Infelizmente, é sempre difícil dizer isto a quem está envolvido na guerra, porque esses só vêem as suas razões. Nem sequer conseguem ver o esmagador valor e dignidade da vida, muito superior a essas boas razões. Não conseguem ver o valor da vida senão como parte das suas razões. Mas numa guerra, em qualquer guerra, o que está em causa antes de mais não são as suas razões, sempre sérias e profundas. Numa guerra o que está em causa é mesmo o valor supremo e a dignidade inultrapassável da vida humana. Esse valor que é pisado pela guerra.

É por isso que numa guerra, em qualquer guerra, a Pessoa de quem mais se fala é Deus. Porque Deus é neste mundo o garante supremo do valor e dignidade da vida humana. Do valor que o mundo tantas vezes despreza. Da dignidade que a guerra estupidamente despreza. Perante a guerra, só Deus pode eliminar a estupidez e restaurar a dignidade dos que a vivem. E sobretudo dos que nela morrem.
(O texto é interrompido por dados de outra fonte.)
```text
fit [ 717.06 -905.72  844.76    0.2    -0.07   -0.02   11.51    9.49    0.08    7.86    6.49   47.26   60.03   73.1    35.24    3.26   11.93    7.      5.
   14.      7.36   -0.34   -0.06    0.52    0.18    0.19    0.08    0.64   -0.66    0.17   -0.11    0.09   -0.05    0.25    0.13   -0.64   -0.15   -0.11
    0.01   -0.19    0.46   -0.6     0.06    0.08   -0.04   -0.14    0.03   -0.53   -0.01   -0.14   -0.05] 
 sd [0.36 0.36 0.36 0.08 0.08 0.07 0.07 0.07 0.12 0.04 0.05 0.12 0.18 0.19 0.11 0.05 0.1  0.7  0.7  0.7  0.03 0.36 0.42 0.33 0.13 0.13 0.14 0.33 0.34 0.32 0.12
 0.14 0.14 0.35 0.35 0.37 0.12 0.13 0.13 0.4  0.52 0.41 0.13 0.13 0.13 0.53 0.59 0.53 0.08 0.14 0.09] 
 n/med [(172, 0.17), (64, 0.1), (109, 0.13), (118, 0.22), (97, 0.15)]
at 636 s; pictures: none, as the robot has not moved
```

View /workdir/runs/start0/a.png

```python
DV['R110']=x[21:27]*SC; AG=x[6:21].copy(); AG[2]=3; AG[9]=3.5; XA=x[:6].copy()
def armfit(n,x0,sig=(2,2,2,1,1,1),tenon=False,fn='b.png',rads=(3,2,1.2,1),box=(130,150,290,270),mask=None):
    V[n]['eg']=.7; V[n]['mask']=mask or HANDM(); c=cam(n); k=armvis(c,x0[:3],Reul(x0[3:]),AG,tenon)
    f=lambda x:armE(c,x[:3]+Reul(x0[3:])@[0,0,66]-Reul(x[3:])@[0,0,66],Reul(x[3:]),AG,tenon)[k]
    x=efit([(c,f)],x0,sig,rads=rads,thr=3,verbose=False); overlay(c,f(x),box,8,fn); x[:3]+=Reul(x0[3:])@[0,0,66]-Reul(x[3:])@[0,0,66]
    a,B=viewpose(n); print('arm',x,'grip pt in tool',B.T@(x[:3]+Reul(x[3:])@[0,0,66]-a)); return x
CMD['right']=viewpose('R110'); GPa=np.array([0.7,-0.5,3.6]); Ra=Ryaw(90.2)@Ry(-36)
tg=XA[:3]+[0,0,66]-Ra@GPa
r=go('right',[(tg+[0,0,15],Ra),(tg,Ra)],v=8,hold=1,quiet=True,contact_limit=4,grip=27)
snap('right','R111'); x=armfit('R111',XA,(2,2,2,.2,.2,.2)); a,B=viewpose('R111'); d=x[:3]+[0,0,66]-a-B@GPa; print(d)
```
Perante uma guerra, perante o estúpido desprezo da dignidade da pessoa na guerra, só há uma coisa digna a fazer: rezar. Por isso, neste momento no Iraque, EUA, Inglaterra, Israel, Congo e muitos locais da guerra, milhões de pessoas, civis e militares, levantam os braços ao Céu, pedindo a Deus que os proteja, a si e aos seus, da guerra. Por isso neste momento por todo o mundo, milhões de pessoas levantam os braços ao Céu, pedindo a Deus que proteja desconhecidos longínquos da guerra. Na guerra a única Pessoa com que não é estúpido falar é com Deus.

Até os líderes da guerra falam com Deus. Falam de Deus nas suas boas razões. O Presidente George Bush, na mensagem à nação das 22 e 15 de 19 de Março, em que anunciou as razões da guerra, disse: «Que Deus abençoe a América e todos os que a defendem.» O Presidente Saddam Hussein, no seu discurso à nação das 11 horas de 24 de Março, em que reagiu às razões da guerra, disse: «Continuaremos o nosso pacto com Deus e Ele é nossa testemunha, confiamos nele para humilhar o arrogante agressor.» Mas ver Deus como defensor das boas razões da guerra é uma enorme estupidez. Porque Ele é quem mais ama a vida humana.